Given the set I of m potential facilities location and J the set of n customers locations, let x ij defines the distance between customer j and facility i. It is assumed further that w j is the weight (profit, demand, etc.) of customer j.

If X and Y denote the location occupied by the leader and the follower, respectively, and d(j,X) and d(j,Y) the distance between customer j and his nearest facility from X and Y, respectively, then customer j will prefer Y over X if d(j,Y) < d(j,X) and he prefers X over Y otherwise. If \(J(Y \prec X)\) is the set of customers who prefer Y over X then \(W(Y \prec X) =\sum _{j\in J(Y \prec X)}w_{j}\) denotes the total weight of the customers who prefer Y over X.

For each X the follower’s strategy is the set of other location Y that provides the maximal market share, W (X), to him.
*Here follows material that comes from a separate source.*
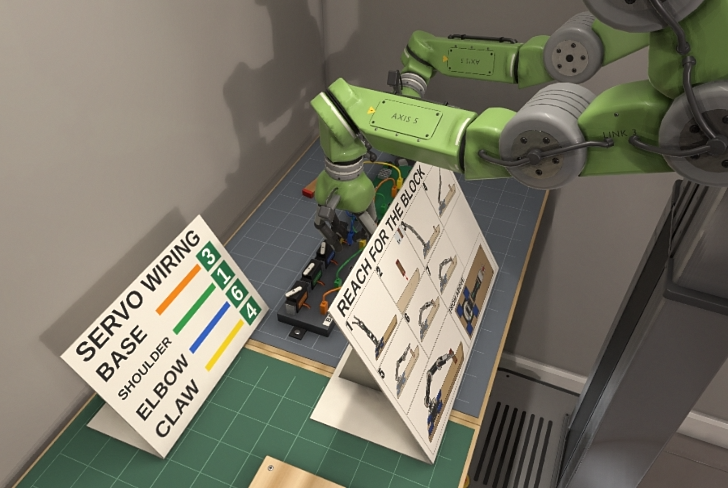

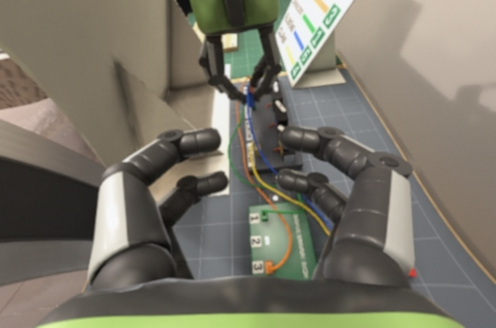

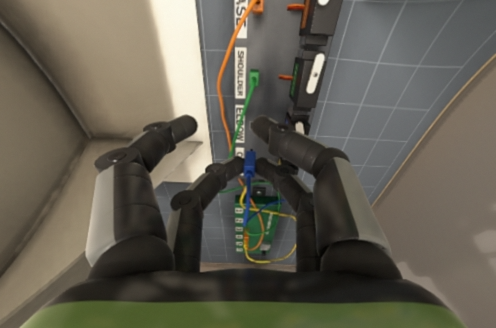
This maximal market share is obtained by solving the following problem:

$$\displaystyle{ \max _{Y,\vert Y \vert =r}W(Y \prec X). }$$
(1)

The leader on the other hand is interested in maximizing his own market share. Thus, his optimal location strategy X is the one that minimizes the follower’s market share. Therefore, the leader’s maximal market share is obtained by solving the following problem:

$$\displaystyle{ \min _{X,\vert X\vert =p}\ \ \max _{Y,\vert Y \vert =r}W(Y \prec X). }$$
(2)

Hakimi [12] extended the initial formulation of the problem by considering elastic demand and different customer choice rules, apart from the binary choice rule, such as partially binary choice and the proportional preference choice of the customers. Under the partially binary choice the customer uses the closest facility of each firm. Under the proportional choice the customer proportionally distributes his demand among the operating facilities. He came up with six different scenarios and he stated several vertex optimality results. Particularly, he proved the existence of a nodal solution for the partially binary problem, under both inelastic and elastic demands. He proved also that a nodal solution exists in the proportional choice-elastic demand case only if the demand captured by the facilities is a linear function of the distance. Suárez-Vega et al. [28] extended his result by considering a concave function of the demand capture.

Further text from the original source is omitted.